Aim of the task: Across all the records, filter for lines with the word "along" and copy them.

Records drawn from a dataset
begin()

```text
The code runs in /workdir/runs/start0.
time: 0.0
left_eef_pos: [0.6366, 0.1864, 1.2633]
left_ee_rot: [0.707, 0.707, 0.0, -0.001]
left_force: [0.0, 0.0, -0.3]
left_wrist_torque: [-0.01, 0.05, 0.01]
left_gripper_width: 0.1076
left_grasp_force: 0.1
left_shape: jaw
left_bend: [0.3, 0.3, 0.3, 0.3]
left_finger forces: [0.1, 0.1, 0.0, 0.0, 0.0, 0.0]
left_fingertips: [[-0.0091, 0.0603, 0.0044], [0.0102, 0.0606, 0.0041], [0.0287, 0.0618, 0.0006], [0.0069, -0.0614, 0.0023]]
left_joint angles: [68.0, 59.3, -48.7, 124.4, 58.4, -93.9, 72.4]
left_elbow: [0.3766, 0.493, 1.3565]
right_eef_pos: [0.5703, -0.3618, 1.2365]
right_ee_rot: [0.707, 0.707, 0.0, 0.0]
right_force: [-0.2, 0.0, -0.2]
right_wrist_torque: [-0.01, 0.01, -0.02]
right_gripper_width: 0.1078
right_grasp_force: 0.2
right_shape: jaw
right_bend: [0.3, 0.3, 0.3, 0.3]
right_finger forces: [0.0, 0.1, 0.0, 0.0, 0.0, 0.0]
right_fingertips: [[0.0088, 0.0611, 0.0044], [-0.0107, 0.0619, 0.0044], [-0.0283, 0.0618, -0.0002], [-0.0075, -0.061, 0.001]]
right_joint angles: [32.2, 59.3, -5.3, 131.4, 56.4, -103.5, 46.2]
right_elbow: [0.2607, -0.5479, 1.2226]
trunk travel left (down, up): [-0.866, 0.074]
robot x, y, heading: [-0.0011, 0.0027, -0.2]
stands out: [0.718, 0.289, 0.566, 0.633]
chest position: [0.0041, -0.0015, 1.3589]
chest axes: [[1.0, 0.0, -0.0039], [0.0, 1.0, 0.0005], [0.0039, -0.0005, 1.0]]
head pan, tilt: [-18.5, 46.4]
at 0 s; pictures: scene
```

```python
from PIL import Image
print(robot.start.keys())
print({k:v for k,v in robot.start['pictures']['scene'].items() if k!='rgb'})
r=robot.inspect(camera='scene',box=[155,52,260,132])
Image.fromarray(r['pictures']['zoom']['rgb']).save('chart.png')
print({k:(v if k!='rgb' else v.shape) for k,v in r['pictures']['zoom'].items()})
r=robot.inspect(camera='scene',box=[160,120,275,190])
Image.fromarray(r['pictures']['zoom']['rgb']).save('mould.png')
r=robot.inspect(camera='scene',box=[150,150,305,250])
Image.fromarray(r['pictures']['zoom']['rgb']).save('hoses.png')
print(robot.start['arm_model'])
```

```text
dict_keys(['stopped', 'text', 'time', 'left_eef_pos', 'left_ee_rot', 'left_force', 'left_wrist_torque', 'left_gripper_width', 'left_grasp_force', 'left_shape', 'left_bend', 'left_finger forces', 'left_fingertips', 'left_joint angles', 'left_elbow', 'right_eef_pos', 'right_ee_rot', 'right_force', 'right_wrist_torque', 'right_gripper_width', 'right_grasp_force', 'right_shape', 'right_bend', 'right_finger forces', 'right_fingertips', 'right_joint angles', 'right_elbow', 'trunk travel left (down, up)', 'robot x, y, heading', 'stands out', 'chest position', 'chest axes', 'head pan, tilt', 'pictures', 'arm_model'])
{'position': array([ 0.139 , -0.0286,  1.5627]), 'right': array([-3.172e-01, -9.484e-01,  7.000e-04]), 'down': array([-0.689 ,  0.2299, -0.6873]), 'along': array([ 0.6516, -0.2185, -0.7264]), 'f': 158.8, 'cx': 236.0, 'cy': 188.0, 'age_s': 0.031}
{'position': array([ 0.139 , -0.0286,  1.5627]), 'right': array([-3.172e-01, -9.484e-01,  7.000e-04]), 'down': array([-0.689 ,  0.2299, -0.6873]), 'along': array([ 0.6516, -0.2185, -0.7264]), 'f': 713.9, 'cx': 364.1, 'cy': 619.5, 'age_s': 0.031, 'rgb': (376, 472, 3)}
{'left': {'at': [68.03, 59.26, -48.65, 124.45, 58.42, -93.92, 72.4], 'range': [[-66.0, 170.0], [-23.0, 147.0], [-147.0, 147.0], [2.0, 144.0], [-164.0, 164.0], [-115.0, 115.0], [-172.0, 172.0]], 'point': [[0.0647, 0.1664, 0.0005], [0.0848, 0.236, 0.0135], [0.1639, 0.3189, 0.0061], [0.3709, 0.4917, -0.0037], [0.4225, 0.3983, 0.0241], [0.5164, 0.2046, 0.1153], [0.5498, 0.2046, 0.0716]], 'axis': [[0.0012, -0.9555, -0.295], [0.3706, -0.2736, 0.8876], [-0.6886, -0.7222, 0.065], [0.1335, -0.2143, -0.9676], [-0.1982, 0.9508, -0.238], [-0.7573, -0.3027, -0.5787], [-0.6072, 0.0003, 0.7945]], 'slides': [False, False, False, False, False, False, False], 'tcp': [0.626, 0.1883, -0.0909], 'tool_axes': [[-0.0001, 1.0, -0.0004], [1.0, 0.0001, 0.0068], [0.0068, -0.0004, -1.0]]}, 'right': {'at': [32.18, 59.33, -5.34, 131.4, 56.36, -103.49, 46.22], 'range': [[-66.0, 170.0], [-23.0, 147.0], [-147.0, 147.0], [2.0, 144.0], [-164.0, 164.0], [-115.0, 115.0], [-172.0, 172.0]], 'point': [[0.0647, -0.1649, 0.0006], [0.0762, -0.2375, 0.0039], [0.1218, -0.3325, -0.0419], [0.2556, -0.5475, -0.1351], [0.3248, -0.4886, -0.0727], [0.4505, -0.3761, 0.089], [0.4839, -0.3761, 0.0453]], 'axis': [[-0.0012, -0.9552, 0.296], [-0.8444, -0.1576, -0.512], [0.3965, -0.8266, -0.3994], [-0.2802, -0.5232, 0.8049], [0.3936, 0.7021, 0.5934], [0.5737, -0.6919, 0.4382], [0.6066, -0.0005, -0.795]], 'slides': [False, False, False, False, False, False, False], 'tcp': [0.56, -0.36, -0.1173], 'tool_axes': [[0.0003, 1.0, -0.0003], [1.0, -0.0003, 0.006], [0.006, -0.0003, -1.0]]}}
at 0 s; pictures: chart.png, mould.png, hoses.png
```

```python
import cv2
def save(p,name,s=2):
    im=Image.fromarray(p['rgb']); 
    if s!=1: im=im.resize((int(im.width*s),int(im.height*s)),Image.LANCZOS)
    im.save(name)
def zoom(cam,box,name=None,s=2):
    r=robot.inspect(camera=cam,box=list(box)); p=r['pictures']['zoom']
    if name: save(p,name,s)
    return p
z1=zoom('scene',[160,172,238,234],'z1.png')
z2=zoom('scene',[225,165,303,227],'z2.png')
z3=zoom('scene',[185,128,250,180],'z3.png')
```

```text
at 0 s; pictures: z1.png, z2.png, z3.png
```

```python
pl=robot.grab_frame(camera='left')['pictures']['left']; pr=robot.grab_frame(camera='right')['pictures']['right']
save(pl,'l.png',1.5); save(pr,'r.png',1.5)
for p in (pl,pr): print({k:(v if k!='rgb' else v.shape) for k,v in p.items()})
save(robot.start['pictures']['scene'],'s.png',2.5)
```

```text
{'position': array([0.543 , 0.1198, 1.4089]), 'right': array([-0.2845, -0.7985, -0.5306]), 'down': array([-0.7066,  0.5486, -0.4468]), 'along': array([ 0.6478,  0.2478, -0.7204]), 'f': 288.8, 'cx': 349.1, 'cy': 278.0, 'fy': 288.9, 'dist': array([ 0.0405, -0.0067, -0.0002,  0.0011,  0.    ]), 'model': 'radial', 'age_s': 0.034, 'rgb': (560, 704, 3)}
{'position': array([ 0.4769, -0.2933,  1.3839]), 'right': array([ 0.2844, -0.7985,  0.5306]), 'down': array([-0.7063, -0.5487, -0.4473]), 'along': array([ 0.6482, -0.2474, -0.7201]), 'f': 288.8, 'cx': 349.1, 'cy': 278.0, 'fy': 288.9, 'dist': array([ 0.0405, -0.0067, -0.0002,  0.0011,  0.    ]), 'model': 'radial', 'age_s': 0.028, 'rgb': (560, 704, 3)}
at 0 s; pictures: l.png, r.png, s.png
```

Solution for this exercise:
{'position': array([ 0.139 , -0.0286,  1.5627]), 'right': array([-3.172e-01, -9.484e-01,  7.000e-04]), 'down': array([-0.689 ,  0.2299, -0.6873]), 'along': array([ 0.6516, -0.2185, -0.7264]), 'f': 158.8, 'cx': 236.0, 'cy': 188.0, 'age_s': 0.031}
{'position': array([ 0.139 , -0.0286,  1.5627]), 'right': array([-3.172e-01, -9.484e-01,  7.000e-04]), 'down': array([-0.689 ,  0.2299, -0.6873]), 'along': array([ 0.6516, -0.2185, -0.7264]), 'f': 713.9, 'cx': 364.1, 'cy': 619.5, 'age_s': 0.031, 'rgb': (376, 472, 3)}
{'position': array([0.543 , 0.1198, 1.4089]), 'right': array([-0.2845, -0.7985, -0.5306]), 'down': array([-0.7066,  0.5486, -0.4468]), 'along': array([ 0.6478,  0.2478, -0.7204]), 'f': 288.8, 'cx': 349.1, 'cy': 278.0, 'fy': 288.9, 'dist': array([ 0.0405, -0.0067, -0.0002,  0.0011,  0.    ]), 'model': 'radial', 'age_s': 0.034, 'rgb': (560, 704, 3)}
{'position': array([ 0.4769, -0.2933,  1.3839]), 'right': array([ 0.2844, -0.7985,  0.5306]), 'down': array([-0.7063, -0.5487, -0.4473]), 'along': array([ 0.6482, -0.2474, -0.7201]), 'f': 288.8, 'cx': 349.1, 'cy': 278.0, 'fy': 288.9, 'dist': array([ 0.0405, -0.0067, -0.0002,  0.0011,  0.    ]), 'model': 'radial', 'age_s': 0.028, 'rgb': (560, 704, 3)}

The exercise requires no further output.